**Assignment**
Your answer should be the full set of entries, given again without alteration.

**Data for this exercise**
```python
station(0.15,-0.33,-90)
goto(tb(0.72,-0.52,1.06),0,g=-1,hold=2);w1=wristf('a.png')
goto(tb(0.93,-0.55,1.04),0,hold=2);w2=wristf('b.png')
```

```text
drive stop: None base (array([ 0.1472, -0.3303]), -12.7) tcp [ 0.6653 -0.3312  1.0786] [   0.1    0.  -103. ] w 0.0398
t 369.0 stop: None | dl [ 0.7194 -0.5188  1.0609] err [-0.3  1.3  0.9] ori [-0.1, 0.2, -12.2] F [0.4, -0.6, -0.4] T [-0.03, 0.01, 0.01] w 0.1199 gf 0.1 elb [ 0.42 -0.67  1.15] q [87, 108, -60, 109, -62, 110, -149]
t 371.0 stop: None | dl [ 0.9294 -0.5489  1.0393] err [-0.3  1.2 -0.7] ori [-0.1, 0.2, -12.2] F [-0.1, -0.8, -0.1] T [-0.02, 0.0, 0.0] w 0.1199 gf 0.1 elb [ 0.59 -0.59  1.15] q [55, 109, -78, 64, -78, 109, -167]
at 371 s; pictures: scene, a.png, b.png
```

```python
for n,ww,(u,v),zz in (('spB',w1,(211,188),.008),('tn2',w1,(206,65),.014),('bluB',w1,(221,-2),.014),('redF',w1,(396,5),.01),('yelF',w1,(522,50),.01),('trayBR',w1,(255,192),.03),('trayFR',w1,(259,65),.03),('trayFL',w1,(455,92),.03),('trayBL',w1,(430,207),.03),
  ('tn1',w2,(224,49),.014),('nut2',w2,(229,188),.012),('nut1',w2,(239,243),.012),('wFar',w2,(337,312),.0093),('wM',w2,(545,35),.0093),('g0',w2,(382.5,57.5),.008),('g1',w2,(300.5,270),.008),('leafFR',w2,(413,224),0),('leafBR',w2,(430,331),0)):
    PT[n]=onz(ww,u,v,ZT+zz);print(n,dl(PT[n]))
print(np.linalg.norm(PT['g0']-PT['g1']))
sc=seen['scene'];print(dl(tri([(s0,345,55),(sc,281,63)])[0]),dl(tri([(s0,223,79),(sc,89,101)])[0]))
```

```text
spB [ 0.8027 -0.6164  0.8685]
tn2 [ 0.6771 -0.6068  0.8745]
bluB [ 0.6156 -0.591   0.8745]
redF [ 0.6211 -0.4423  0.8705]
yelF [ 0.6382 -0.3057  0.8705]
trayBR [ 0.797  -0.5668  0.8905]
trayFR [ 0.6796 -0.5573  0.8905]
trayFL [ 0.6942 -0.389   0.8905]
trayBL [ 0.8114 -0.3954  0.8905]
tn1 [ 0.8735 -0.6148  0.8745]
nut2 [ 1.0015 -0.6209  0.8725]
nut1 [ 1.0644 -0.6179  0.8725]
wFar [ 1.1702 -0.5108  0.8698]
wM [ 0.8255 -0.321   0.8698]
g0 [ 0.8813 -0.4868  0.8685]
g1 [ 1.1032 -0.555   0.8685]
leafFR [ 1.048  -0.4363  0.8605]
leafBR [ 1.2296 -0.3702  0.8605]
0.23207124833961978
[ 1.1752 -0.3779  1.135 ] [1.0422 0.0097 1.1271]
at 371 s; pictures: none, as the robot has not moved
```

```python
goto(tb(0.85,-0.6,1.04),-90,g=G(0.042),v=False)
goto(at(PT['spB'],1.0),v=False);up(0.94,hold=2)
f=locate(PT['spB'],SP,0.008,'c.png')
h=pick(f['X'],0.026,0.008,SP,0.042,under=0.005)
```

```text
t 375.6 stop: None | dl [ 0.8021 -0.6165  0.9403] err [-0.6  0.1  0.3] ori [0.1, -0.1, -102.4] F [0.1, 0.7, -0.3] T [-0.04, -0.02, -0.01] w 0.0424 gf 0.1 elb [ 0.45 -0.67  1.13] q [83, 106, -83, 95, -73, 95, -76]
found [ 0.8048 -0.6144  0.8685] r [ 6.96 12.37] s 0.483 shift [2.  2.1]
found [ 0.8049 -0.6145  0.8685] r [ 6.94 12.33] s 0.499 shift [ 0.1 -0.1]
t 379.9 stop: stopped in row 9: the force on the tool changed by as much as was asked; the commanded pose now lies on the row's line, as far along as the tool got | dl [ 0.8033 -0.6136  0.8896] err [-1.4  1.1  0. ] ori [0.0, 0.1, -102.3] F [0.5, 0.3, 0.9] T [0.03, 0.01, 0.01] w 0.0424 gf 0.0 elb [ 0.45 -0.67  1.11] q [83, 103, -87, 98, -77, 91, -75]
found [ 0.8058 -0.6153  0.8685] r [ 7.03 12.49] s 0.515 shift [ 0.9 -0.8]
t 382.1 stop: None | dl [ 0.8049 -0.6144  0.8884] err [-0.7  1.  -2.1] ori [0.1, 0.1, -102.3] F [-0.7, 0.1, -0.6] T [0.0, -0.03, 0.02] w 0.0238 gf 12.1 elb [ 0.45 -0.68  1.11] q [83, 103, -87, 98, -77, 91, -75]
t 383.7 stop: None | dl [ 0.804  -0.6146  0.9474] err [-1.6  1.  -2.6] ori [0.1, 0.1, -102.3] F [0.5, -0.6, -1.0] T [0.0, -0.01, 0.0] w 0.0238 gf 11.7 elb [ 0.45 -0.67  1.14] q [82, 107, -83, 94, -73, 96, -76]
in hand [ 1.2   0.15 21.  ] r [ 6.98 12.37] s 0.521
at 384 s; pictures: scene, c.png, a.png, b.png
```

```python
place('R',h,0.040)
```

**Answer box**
```python
station(0.15,-0.33,-90)
goto(tb(0.72,-0.52,1.06),0,g=-1,hold=2);w1=wristf('a.png')
goto(tb(0.93,-0.55,1.04),0,hold=2);w2=wristf('b.png')
```

```text
drive stop: None base (array([ 0.1472, -0.3303]), -12.7) tcp [ 0.6653 -0.3312  1.0786] [   0.1    0.  -103. ] w 0.0398
t 369.0 stop: None | dl [ 0.7194 -0.5188  1.0609] err [-0.3  1.3  0.9] ori [-0.1, 0.2, -12.2] F [0.4, -0.6, -0.4] T [-0.03, 0.01, 0.01] w 0.1199 gf 0.1 elb [ 0.42 -0.67  1.15] q [87, 108, -60, 109, -62, 110, -149]
t 371.0 stop: None | dl [ 0.9294 -0.5489  1.0393] err [-0.3  1.2 -0.7] ori [-0.1, 0.2, -12.2] F [-0.1, -0.8, -0.1] T [-0.02, 0.0, 0.0] w 0.1199 gf 0.1 elb [ 0.59 -0.59  1.15] q [55, 109, -78, 64, -78, 109, -167]
at 371 s; pictures: scene, a.png, b.png
```

```python
for n,ww,(u,v),zz in (('spB',w1,(211,188),.008),('tn2',w1,(206,65),.014),('bluB',w1,(221,-2),.014),('redF',w1,(396,5),.01),('yelF',w1,(522,50),.01),('trayBR',w1,(255,192),.03),('trayFR',w1,(259,65),.03),('trayFL',w1,(455,92),.03),('trayBL',w1,(430,207),.03),
  ('tn1',w2,(224,49),.014),('nut2',w2,(229,188),.012),('nut1',w2,(239,243),.012),('wFar',w2,(337,312),.0093),('wM',w2,(545,35),.0093),('g0',w2,(382.5,57.5),.008),('g1',w2,(300.5,270),.008),('leafFR',w2,(413,224),0),('leafBR',w2,(430,331),0)):
    PT[n]=onz(ww,u,v,ZT+zz);print(n,dl(PT[n]))
print(np.linalg.norm(PT['g0']-PT['g1']))
sc=seen['scene'];print(dl(tri([(s0,345,55),(sc,281,63)])[0]),dl(tri([(s0,223,79),(sc,89,101)])[0]))
```

```text
spB [ 0.8027 -0.6164  0.8685]
tn2 [ 0.6771 -0.6068  0.8745]
bluB [ 0.6156 -0.591   0.8745]
redF [ 0.6211 -0.4423  0.8705]
yelF [ 0.6382 -0.3057  0.8705]
trayBR [ 0.797  -0.5668  0.8905]
trayFR [ 0.6796 -0.5573  0.8905]
trayFL [ 0.6942 -0.389   0.8905]
trayBL [ 0.8114 -0.3954  0.8905]
tn1 [ 0.8735 -0.6148  0.8745]
nut2 [ 1.0015 -0.6209  0.8725]
nut1 [ 1.0644 -0.6179  0.8725]
wFar [ 1.1702 -0.5108  0.8698]
wM [ 0.8255 -0.321   0.8698]
g0 [ 0.8813 -0.4868  0.8685]
g1 [ 1.1032 -0.555   0.8685]
leafFR [ 1.048  -0.4363  0.8605]
leafBR [ 1.2296 -0.3702  0.8605]
0.23207124833961978
[ 1.1752 -0.3779  1.135 ] [1.0422 0.0097 1.1271]
at 371 s; pictures: none, as the robot has not moved
```

```python
goto(tb(0.85,-0.6,1.04),-90,g=G(0.042),v=False)
goto(at(PT['spB'],1.0),v=False);up(0.94,hold=2)
f=locate(PT['spB'],SP,0.008,'c.png')
h=pick(f['X'],0.026,0.008,SP,0.042,under=0.005)
```

```text
t 375.6 stop: None | dl [ 0.8021 -0.6165  0.9403] err [-0.6  0.1  0.3] ori [0.1, -0.1, -102.4] F [0.1, 0.7, -0.3] T [-0.04, -0.02, -0.01] w 0.0424 gf 0.1 elb [ 0.45 -0.67  1.13] q [83, 106, -83, 95, -73, 95, -76]
found [ 0.8048 -0.6144  0.8685] r [ 6.96 12.37] s 0.483 shift [2.  2.1]
found [ 0.8049 -0.6145  0.8685] r [ 6.94 12.33] s 0.499 shift [ 0.1 -0.1]
t 379.9 stop: stopped in row 9: the force on the tool changed by as much as was asked; the commanded pose now lies on the row's line, as far along as the tool got | dl [ 0.8033 -0.6136  0.8896] err [-1.4  1.1  0. ] ori [0.0, 0.1, -102.3] F [0.5, 0.3, 0.9] T [0.03, 0.01, 0.01] w 0.0424 gf 0.0 elb [ 0.45 -0.67  1.11] q [83, 103, -87, 98, -77, 91, -75]
found [ 0.8058 -0.6153  0.8685] r [ 7.03 12.49] s 0.515 shift [ 0.9 -0.8]
t 382.1 stop: None | dl [ 0.8049 -0.6144  0.8884] err [-0.7  1.  -2.1] ori [0.1, 0.1, -102.3] F [-0.7, 0.1, -0.6] T [0.0, -0.03, 0.02] w 0.0238 gf 12.1 elb [ 0.45 -0.68  1.11] q [83, 103, -87, 98, -77, 91, -75]
t 383.7 stop: None | dl [ 0.804  -0.6146  0.9474] err [-1.6  1.  -2.6] ori [0.1, 0.1, -102.3] F [0.5, -0.6, -1.0] T [0.0, -0.01, 0.0] w 0.0238 gf 11.7 elb [ 0.45 -0.67  1.14] q [82, 107, -83, 94, -73, 96, -76]
in hand [ 1.2   0.15 21.  ] r [ 6.98 12.37] s 0.521
at 384 s; pictures: scene, c.png, a.png, b.png
```

```python
place('R',h,0.040)
```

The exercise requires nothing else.